Десятки вопросов сразу посыпались со стороны старых солдат, которым заслуги и долгий опыт позволяли свободное обращение со старшим.

— Поживем — увидим! — сказал сержант тоном человека, который знает больше, чем хочет сказать.

— Ну а что, в чем дело?

— Не разнуздывать лошадей ни на минуту, потому что, кто знает, с минуты на минуту мы можем понадобиться.

— Ах, вот как! Значит, собираются драться? — спросил трубач. — А с кем вот драться, мне хотелось бы знать.

— С кем? — повторил сержант вопрос, чтобы иметь время придумать ответ. — Чорт возьми, хорошенький вопрос: с кем, по-твоему, драться, как не с врагами короля?

— Это, конечно, так, но кто они — враги короля? — продолжал упрямый вопрошатель.

— Враги короля? Он не знает, кто враги короля! — и он с видом сожаления пожал плечами.

— Так это испанец враждовал с королем! Но ведь он не придет же сюда этак, исподтишка, нигде не замеченный, — вставил один из кавалеристов.

— Ба! — воскликнул другой. — Знавали мы и других врагов короля, помимо испанцев!

— Бертран говорит правильно, и я знаю, кого он имеет в виду.

— Да кого же?

— Гугенотов, — ответил Бертран. — Не надо быть чародеем, чтобы догадаться. Всему миру известно, что гугеноты взяли свою веру у немцев, а я хорошо знаю, что немцы нам враги, потому что меня частенько заставляли постреливать в них из пистолета, особенно при Сен-Кантене, где они бились, как черти.

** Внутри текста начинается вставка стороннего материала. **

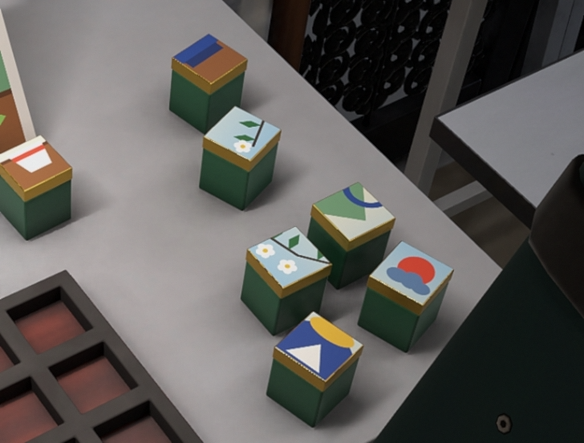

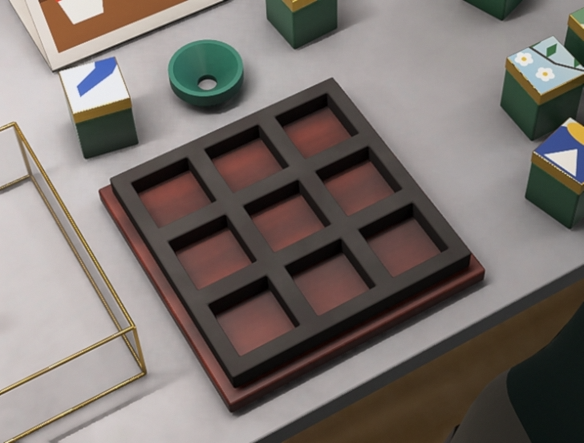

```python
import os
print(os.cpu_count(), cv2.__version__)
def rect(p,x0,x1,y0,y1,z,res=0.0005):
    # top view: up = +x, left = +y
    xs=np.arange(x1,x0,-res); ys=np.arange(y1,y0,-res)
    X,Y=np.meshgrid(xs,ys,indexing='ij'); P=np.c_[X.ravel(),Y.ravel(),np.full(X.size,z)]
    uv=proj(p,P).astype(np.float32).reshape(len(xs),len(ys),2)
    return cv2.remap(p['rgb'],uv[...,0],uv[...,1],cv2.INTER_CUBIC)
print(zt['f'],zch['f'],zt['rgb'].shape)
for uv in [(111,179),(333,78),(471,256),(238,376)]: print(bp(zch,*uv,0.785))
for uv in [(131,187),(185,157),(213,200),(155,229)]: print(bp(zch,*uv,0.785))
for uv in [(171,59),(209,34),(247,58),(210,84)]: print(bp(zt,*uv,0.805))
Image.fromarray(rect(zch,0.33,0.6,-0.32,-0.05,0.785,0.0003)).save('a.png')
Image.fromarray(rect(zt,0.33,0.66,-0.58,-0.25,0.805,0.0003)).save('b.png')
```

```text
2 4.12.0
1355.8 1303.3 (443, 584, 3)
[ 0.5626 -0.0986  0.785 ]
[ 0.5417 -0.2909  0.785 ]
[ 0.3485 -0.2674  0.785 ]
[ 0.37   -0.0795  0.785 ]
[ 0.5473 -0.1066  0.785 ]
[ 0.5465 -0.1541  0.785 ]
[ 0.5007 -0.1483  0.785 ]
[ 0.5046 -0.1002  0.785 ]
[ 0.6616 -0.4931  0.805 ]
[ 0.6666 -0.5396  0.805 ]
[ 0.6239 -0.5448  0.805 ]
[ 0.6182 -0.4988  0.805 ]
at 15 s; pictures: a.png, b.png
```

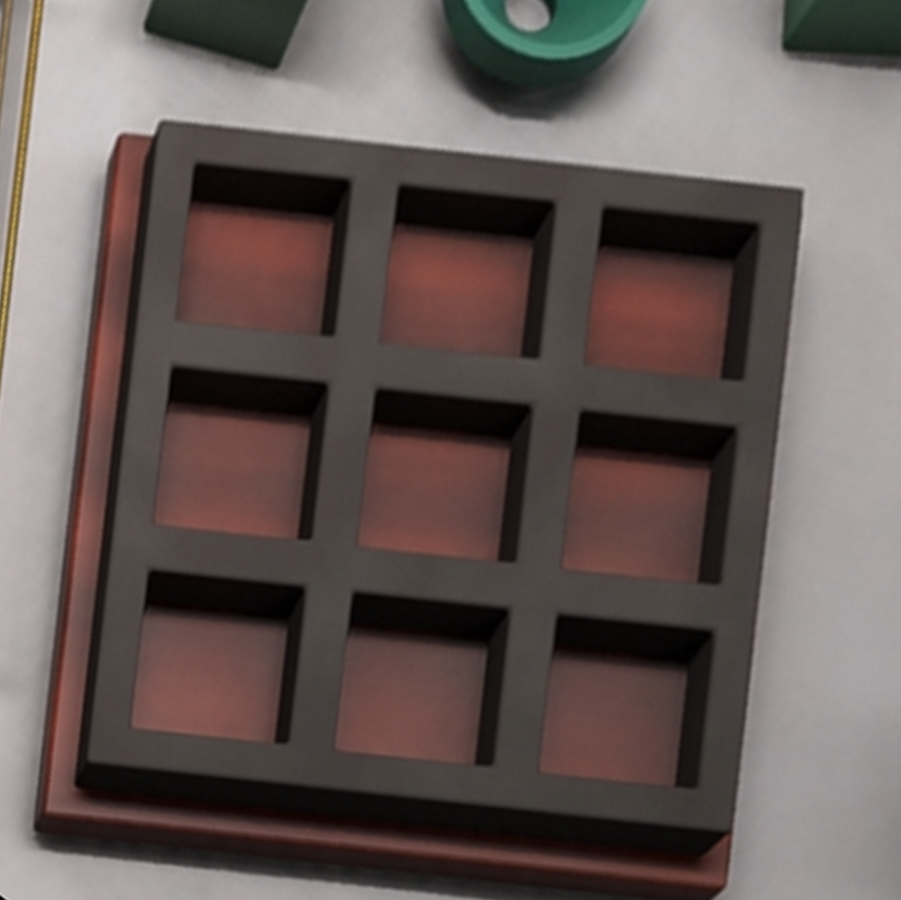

— Все это очень хорошо, — заметил трубач, — но ведь с ними уже заключен мир, и, помнится, по этому случаю был немалый шум от праздников.

— Есть доказательство того, что они нам не враги, — ответил всадник, одетый лучше других, немолодой с виду. — Доказательство то, что в предстоящую войну с Фландрией все легкоконные отряды идут под командой Ларошфуко, а кому же не известно, какой он веры? Чорт меня побери, он гугенот с головы до ног, шпоры он носит, словно Конде, а шляпа у него надета по-гугенотски.

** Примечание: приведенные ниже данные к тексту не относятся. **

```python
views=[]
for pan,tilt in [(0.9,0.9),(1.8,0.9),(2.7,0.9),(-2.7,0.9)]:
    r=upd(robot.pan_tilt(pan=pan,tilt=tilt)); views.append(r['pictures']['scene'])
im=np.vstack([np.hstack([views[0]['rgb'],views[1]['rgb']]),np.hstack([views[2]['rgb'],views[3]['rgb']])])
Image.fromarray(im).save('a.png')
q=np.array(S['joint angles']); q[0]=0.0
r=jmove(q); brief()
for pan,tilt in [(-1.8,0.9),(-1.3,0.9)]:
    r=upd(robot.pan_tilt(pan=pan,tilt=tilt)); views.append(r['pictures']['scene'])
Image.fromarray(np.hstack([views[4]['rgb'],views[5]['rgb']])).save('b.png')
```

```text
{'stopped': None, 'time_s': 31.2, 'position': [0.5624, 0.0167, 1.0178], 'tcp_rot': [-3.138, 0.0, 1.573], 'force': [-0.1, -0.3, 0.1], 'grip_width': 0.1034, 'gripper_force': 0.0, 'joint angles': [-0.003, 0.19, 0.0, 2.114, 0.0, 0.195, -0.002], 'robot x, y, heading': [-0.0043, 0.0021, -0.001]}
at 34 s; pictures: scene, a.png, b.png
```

— Сдохни он от чумы! — воскликнул сержант. — Ты всего не знаешь, Мерлен, тебя не было в нашем полку, когда Ларошфуко командовал засадой. Мы едва все не полегли в Паутье и Роблейле. Это, ух какая хитрая бестия!

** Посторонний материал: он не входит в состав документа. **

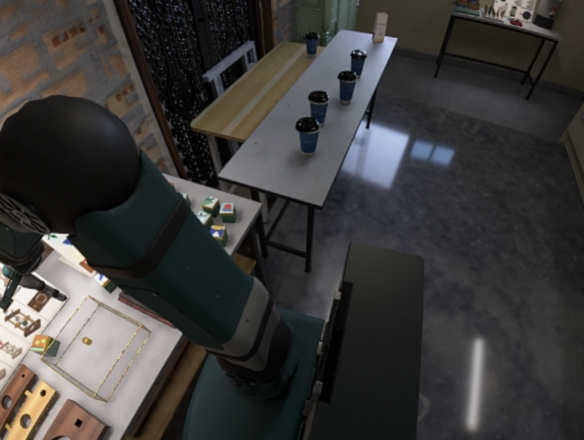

— Да ведь он же говорил, — добавил Бертран, — что рота рейтаров куда лучше, чем легкоконный эскадрон. Я уверен в том, что он сказал эти слова, так же, как в том, что сижу на руанской лошади. Я слышал это от королевского пажа.

Движение негодования охватило слушавших, но любопытство к военным приготовлениям и желание узнать, против кого принимались такие меры предосторожности, сейчас же перебили это чувство.

— Скажи, сержант, — спросил трубач, — правда ли, что вчера было покушение на короля?

— Бьюсь об заклад, что это… еретики.

— Трактирщик в гостинице «Андреевский крест», где мы вчера закусывали, — сказал Бертран, — нам сообщил, как достоверное, что они хотят переделать и перекроить всю обедню.

— Тогда не будет постных дней, — философским тоном заметил Мерлен. — Вкус малосольной свинины вместо чашки бобов, — словом, тут нечем огорчаться!

— Да, но если гугеноты будут законодательствовать, так они первым делом разобьют, как стаканы, все отряды легкой конницы и на наше место поставят своих немецких рейтарских собак.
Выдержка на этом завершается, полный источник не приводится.